В эти минуты мне казалось, что тело мое становится туго натянутой струной.
– За что вас так ненавидят? – однажды, чуть не плача, спросила я, пытаясь заглянуть Елене Сергеевне в лицо.
– Мы здесь – чужие, – со скорбной усмешкой ответила она и ушла в дом.
А рядом, в ста шагах, на чистом дворе, в комнате у тетки, шла другая жизнь.
– Где ты ходишь? – то и дело ревниво восклицала тетка, – что, тебе у этих французов медом намазано? Что, у тебя дома нет?
Обычно я отмалчивалась, но однажды, не сдержавшись, дерзко бросила в ответ:
– Я же не указываю,
– Как ты можешь сравнивать? Она же наша, – неожиданно вспыхнула всегда кроткая тетка.
– Наша? – Я нарочито удивленно вскинула брови и презрительно усмехнулась. Мысль о том, что меня связывают с этой неуклюжей коротышкой Сойферт, которая то и дело повторяла? «Нашим врагам на голову наши цорес», – какие-то таинственные тесные узы, казалась оскорбительной.
– Наша, наша, – со значением повторила тетка. – У тебя, я вижу, короткая память. Ты уже забыла то добро, которое сделали нам эти люди. Кто нам помог в тяжелую минуту? Думаешь им, – тетка неопределенно кивнула в сторону открытого окна, за которым кипела жизнь двора, – есть дело до нас? До нашего горя? Утопят в ложке воды, и глазом не успеешь моргнуть. Мы, евреи, должны крепко держаться друг за друга.
– Мы! Евреи! – перебила я тетку и засмеялась злым, едким смехом. – Я знаю наперед все, что ты мне скажешь. Как мне надоели твои вечные страхи. Твое вечное нытье. Запомни – у нас все равны!
И я такая же, как все! – крикнула тетке прямо в лицо.

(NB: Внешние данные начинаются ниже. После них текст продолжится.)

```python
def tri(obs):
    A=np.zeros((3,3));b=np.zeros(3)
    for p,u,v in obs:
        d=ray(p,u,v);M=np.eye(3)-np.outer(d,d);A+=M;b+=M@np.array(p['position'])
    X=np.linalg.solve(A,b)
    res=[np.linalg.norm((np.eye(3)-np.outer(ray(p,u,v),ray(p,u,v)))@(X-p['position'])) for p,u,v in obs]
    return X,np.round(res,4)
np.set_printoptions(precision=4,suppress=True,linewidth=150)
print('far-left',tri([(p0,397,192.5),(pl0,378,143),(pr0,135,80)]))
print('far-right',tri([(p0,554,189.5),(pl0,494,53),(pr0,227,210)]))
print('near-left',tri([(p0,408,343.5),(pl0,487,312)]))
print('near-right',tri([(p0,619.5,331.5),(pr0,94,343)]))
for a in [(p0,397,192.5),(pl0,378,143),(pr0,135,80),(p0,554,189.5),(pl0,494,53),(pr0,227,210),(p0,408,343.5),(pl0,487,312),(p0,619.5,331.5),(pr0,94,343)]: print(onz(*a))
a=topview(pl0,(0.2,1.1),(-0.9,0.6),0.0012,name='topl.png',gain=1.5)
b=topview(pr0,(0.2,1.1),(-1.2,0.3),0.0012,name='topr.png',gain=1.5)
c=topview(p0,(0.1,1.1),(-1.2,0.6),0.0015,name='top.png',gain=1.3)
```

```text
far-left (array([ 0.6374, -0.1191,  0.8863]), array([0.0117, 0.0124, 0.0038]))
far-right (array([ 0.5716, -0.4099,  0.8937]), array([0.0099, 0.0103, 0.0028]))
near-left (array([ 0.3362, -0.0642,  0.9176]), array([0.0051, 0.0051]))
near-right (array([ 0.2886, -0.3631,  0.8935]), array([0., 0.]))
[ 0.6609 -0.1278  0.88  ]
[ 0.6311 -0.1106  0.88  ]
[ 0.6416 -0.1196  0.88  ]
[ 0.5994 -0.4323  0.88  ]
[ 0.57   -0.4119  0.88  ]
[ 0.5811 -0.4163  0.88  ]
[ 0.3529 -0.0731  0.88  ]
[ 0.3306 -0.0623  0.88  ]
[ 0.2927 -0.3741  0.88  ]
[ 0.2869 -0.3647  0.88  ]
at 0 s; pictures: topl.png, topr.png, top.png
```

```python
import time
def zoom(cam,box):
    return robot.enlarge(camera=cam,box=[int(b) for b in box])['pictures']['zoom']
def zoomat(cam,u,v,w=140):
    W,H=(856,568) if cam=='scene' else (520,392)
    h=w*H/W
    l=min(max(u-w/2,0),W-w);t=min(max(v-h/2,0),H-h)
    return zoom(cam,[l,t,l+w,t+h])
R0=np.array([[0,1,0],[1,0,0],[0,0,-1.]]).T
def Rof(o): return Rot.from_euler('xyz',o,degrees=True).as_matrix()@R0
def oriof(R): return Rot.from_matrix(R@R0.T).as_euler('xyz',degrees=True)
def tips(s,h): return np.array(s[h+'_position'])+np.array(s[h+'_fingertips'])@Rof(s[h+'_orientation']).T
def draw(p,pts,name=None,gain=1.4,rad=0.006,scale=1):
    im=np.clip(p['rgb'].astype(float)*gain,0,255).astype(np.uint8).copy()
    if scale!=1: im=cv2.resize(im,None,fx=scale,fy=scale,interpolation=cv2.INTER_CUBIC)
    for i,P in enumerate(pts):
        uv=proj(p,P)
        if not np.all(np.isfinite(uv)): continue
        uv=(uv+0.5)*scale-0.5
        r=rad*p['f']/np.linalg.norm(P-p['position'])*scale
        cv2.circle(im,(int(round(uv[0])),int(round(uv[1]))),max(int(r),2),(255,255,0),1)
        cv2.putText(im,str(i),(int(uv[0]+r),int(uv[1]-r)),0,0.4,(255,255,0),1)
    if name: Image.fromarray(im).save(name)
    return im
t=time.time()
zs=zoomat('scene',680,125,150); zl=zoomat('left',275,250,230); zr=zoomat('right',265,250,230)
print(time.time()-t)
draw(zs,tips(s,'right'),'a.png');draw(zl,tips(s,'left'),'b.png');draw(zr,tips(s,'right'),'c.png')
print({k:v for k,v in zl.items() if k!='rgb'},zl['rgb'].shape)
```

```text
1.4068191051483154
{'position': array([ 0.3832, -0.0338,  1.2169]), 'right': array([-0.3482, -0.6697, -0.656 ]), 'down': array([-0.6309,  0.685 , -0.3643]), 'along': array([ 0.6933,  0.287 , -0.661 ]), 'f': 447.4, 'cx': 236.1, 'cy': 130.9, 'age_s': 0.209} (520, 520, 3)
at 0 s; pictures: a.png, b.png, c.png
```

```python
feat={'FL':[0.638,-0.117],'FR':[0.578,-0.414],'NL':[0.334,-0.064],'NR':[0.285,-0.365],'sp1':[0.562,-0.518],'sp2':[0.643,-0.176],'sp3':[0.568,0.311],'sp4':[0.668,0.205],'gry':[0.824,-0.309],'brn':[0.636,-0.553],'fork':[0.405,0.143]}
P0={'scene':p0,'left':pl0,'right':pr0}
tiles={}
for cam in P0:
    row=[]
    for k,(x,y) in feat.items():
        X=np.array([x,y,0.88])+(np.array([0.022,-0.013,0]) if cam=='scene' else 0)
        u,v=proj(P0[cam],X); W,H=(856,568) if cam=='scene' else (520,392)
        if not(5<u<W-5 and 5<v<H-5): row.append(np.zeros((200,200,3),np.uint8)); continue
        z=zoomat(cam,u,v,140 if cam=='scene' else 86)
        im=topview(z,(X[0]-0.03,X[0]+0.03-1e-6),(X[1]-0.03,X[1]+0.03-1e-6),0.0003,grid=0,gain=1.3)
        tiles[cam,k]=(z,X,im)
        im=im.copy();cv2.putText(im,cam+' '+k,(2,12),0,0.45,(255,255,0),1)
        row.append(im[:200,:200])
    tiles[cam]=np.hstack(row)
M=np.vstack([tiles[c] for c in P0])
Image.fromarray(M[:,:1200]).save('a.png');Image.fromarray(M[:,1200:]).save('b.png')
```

– Как все, – тихо повторила она. Внезапно глаза ее налились слезами. Она горестно покачала головой:
– Когда началась война, мужчин сразу забрали на фронт. В доме остались я, моя мама и бабушка, которая уже год как не вставала с постели. А потом заболела мама, и все упало на мои руки.
Тетка выбросила вперед покрытые густыми рыжими веснушками руки и несколько секунд пристально смотрела на них. Потом нагнулась ко мне и горячо зашептала:
– Раньше ты была маленькая. Я не хотела тебе этого говорить.
Но у твоего деда есть женщина. Ее зовут Ривка. Ты знаешь?
Тетка подозрительно посмотрела на меня. Я тотчас в смятении опустила глаза, покраснела и отрицательно качнула головой.
Тетка на минуту задумалась. Потом смущенно, скороговоркой пробормотала:
– Он к этой Ривке ходил еще до войны. При маминой жизни.
Сколько покойная мама пролила слез, один Б-г знает, – она промокнула глаза и высморкалась, – так вот в августе, когда уже шла война, эта Ривка прибежала к нам на Госпитальную. Мы жили там на первом этаже. Но мама ее выгнала. Три дня подряд она приходила к нам во двор. Мама не разрешила даже на порог ее пустить. Так эта Ривка в окошко стучала: «Бегите. Я вас устрою в вагон. Бегите!» – тетка тихо всхлипнула. Покачала горестно головой. – Боже мой!
Осенью мы уже были в гетто. – Ее голубые глаза округлились. – Нас выдали. Знаешь, кто? Русские соседи! Днем их мальчик играл у нас в палисаднике. А вечером его мать нас выдала. Ты не думай, – она стремительно схватила меня за руку и потянула на себя, – из гетто можно было убежать. Но куда? Зачем? Тебя же на следующий день выдадут. За буханку хлеба. За шматок сала. Запомни, – голос ее дрогнул, и глаза снова налились влагой, – я не вечная. Мало ли что со мной может случиться. Ты старшая. Ты должна знать, что никому, слышишь, никому из них нельзя доверять. Они нас не любят. Они нас просто терпят. Но учти, терпят до поры, до времени.